Die Gewerkschaft Nahrung-Genuss-Gaststätten (NGG) fordert deshalb zur Qualitätsoptimierung der Ausbildung im Hotel- und Gastgewerbe den Abschluss eines Tarifvertrages mit dem Deutschen Hotel- und Gaststättenverband DEHOGA. Folgende Punkte sind aus Sicht der NGG zur Qualitätssteigerung notwendig:

  • Der Betrieb übernimmt Fahrtkosten, die der Ausbildung dienen, zum Beispiel in die Berufsschule.
  • Ab einer gewissen Dauer der Fahrt zum Betrieb muss dem Auszubildenden eine angemessene Personalwohnung in Betriebsnähe gestellt werden.
  • Bei Ausbildungsvertragsabschluss erhält der/die Auszubildende eine verbindliche Zusage für ein unbefristetes Beschäftigungsverhältnis nach der Ausbildung.
  • Die üblichen Ausbildungsmittel, wie Berufskleidung, Küchengeräte, Messer-Sets, Werkzeuge, etc. müssen vom Betrieb gestellt werden.

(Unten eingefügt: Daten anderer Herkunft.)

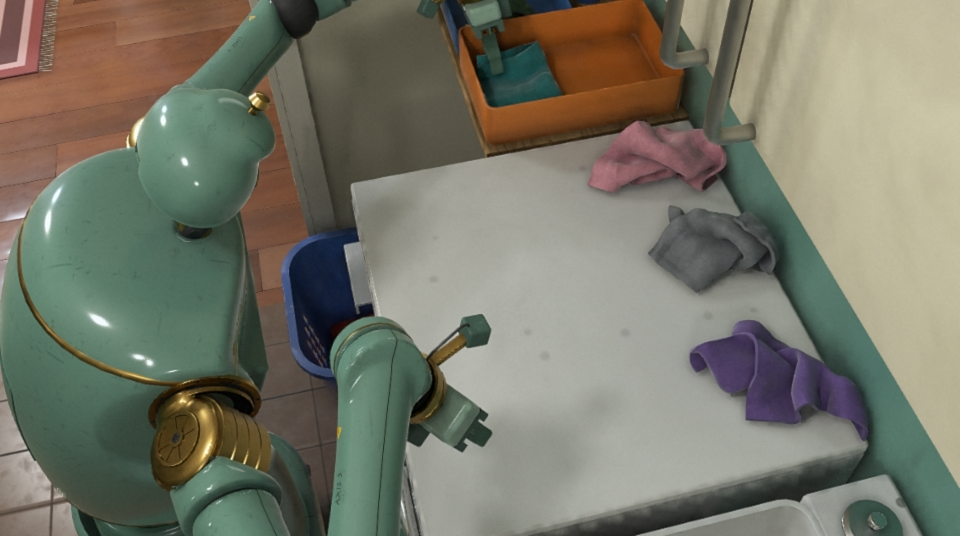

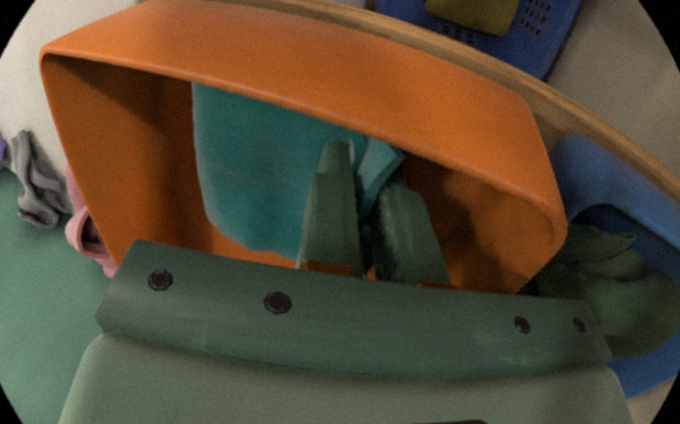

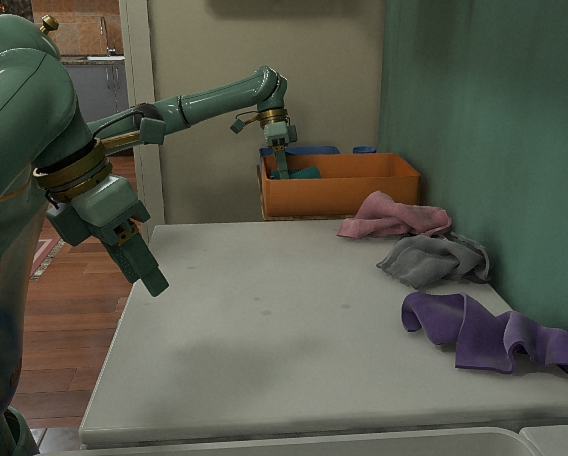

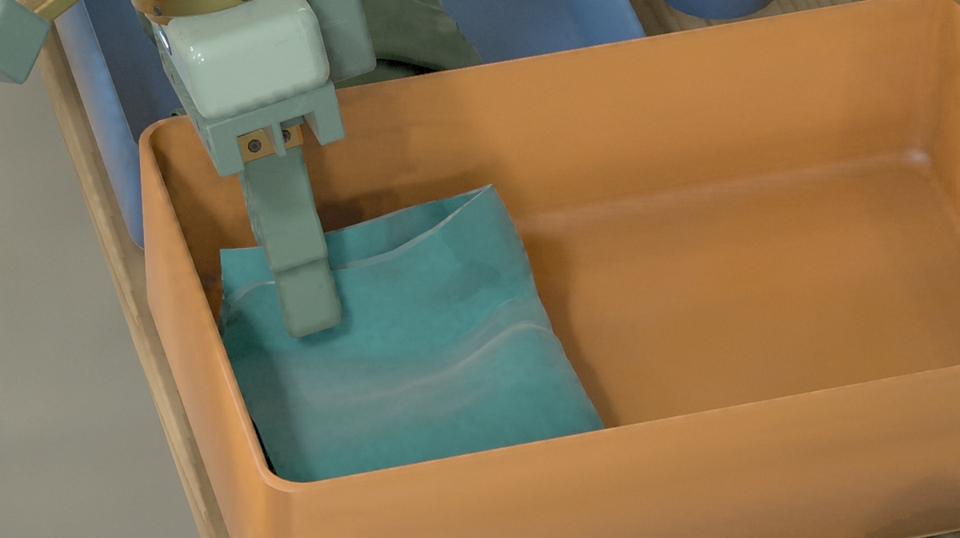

  • Auszubildenden müssen innerbetriebliche fachspezifische und allgemeine Bildungsmaßnahmen angeboten werden.
  • Auszubildende werden an Prüfungstagen, sowie je drei Tage vor Prüfungen freigestellt, um sich auf diese vorzubereiten.
  • Eine Einhaltung des Ausbildungsrahmenplanes muss gewährleistet, sowie kontrolliert werden.
  • Ausbilderinnen und Ausbilder müssen kontinuierlich an einem Qualifizierungsangebot teilnehmen, um methodisch, didaktisch und pädagogisch zeitgerecht qualifiziert zu sein. Außerdem müssen in jeder Abteilung, falls nicht genügend Ausbilderinnen und Ausbilder vorhanden sind, feste Ausbildungsbeauftragte für die Ausbildung zuständig sein. Diesen Beauftragten muss es zeitlich möglich sein, qualitativ auszubilden.
  • Die Berufsschulzeit muss komplett angerechnet werden und es darf keine Beschäftigung an Berufsschultagen erfolgen, wenn fünf oder mehr Schulstunden stattfinden. In Schulwochen mit Blockunterricht darf der/die Auszubildende weder vor, noch nach einer Schulwoche am Wochenende beschäftigt werden.
  • Den Auszubildenden muss auf würdigem Niveau und mit nötigem Respekt begegnet werden.

„Die Gewerkschaft NGG möchte die Ausbildung und die Berufe im Hotel- und Gastgewerbe verbessern, um den Auszubildenden und Beschäftigten eine gute Zukunft zu bieten. Deshalb fordern wir eine Qualitätsoffensive in der Ausbildung, welche mindestens die genannten Punkte beinhaltet, um die Ausbildungsqualität zu verbessern und die hohe Abbrecherquote zu reduzieren.“ betont Michael Gutmann.